Friday, February 4, 2011

Rabbit Recipes for Chinese New Year

                            A GOURMAND'S TAKE ON THE LUNAR NEW YEAR

While Asians celebrate with feasts and parades, we're thinking about rabbit.  The word just keeps popping up this week.  Of course, when you enjoy cooking and eating, guess what comes to mind when you hear "rabbit" or "bunny".

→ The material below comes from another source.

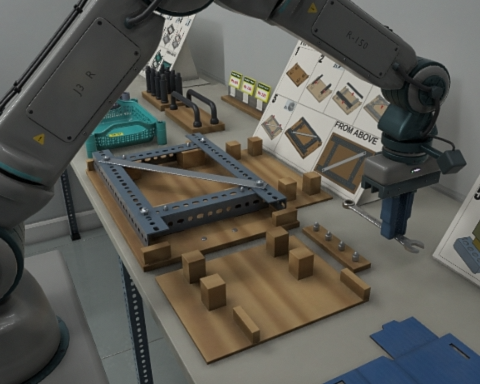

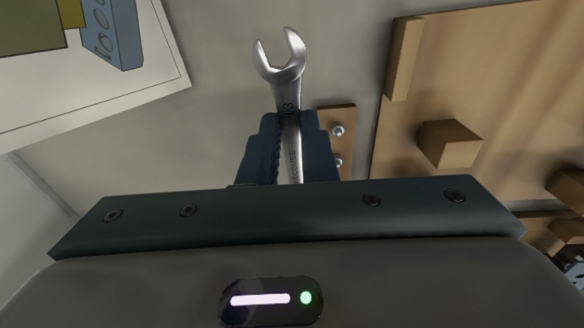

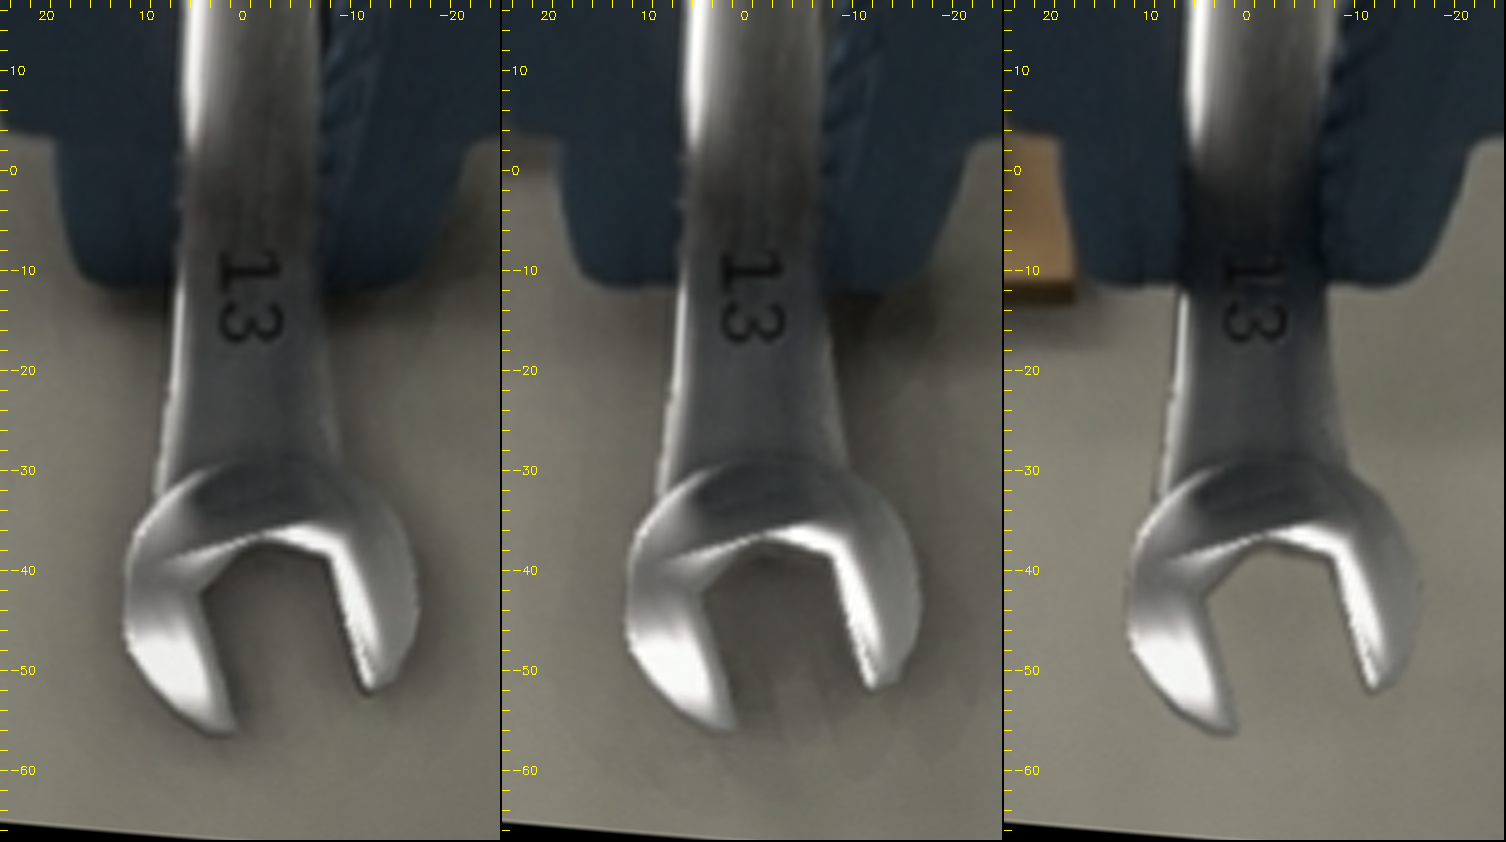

We used to watch cottontails charging around the yard and start dreaming of rich, dark sauces with prunes and falling-apart meat of unparalleled tenderness.   Quick, while it's still winter, get out the recipes!   Here are a traditional French recipe, and a solid, American one.  

Bon App!

Wednesday, February 2, 2011

Dinner tonight: Braised Groundhog or French Crepes?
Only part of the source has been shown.